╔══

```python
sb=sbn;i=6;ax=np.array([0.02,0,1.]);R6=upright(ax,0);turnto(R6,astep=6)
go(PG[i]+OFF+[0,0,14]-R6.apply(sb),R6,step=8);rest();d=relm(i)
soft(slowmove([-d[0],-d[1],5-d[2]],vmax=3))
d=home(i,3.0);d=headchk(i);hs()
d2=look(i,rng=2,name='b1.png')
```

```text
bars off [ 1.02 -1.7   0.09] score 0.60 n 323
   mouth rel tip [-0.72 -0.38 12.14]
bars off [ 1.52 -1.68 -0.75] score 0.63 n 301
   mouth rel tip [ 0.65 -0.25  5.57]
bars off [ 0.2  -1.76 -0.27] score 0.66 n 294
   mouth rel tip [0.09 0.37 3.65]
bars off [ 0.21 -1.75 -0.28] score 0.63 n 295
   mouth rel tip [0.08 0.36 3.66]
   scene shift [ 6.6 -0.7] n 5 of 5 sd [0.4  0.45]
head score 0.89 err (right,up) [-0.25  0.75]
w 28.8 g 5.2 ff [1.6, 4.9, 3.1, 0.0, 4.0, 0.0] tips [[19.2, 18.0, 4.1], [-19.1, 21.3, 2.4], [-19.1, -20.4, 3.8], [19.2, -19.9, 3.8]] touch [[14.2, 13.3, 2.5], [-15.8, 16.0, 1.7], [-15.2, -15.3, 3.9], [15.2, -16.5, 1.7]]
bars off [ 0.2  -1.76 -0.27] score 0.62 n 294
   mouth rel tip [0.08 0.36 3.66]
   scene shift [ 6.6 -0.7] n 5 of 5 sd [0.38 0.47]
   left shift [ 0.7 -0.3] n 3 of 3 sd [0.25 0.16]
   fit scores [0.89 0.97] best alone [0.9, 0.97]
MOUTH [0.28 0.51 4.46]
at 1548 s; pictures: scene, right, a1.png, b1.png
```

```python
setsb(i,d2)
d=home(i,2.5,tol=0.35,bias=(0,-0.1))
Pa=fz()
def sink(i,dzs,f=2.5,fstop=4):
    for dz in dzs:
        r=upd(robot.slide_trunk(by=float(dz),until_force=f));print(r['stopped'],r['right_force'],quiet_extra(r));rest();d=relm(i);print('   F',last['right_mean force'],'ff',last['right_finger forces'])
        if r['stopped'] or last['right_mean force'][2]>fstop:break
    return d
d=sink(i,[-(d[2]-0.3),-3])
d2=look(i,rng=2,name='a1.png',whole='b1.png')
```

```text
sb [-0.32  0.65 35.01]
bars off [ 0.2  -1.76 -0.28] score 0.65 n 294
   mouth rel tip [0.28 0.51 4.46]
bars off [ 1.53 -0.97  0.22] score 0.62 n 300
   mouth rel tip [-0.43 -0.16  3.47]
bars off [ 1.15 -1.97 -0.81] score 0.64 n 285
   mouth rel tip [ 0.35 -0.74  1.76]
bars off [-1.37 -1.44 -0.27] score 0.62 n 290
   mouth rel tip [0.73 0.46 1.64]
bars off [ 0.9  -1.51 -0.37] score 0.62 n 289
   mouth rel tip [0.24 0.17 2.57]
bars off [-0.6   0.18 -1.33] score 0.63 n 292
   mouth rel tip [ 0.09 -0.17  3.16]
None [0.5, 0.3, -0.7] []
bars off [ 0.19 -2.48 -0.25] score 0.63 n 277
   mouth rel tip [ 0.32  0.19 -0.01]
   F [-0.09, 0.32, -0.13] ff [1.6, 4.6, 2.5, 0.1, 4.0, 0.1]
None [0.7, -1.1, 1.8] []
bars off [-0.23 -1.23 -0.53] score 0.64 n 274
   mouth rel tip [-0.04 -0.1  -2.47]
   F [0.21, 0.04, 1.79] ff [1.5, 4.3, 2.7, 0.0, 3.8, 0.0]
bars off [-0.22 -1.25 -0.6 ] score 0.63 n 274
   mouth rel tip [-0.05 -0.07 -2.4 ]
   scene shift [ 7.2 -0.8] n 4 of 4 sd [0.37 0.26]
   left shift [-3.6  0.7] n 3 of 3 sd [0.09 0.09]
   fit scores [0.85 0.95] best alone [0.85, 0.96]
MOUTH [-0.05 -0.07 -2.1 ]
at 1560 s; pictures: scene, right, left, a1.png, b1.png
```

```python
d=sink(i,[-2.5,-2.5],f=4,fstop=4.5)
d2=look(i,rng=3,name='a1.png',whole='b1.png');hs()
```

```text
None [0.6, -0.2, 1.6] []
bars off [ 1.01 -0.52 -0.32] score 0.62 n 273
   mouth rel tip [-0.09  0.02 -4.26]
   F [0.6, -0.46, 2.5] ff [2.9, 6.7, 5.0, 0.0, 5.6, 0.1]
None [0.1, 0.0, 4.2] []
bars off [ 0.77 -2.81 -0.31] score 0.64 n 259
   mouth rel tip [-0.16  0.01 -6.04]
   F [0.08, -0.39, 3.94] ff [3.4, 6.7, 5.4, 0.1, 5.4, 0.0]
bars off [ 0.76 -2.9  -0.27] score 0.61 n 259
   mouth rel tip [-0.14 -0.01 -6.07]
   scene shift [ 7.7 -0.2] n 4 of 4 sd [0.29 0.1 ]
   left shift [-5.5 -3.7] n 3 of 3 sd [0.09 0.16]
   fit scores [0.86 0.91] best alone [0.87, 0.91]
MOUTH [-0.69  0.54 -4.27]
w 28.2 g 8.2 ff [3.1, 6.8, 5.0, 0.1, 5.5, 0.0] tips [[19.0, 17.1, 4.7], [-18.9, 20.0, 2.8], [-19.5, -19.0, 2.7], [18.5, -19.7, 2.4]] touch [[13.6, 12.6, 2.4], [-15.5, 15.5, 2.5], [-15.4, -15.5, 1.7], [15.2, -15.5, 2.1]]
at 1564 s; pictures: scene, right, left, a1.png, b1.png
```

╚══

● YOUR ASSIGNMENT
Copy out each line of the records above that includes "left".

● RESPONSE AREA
   left shift [ 0.7 -0.3] n 3 of 3 sd [0.25 0.16]
   left shift [-3.6  0.7] n 3 of 3 sd [0.09 0.09]
at 1560 s; pictures: scene, right, left, a1.png, b1.png
   left shift [-5.5 -3.7] n 3 of 3 sd [0.09 0.16]
at 1564 s; pictures: scene, right, left, a1.png, b1.png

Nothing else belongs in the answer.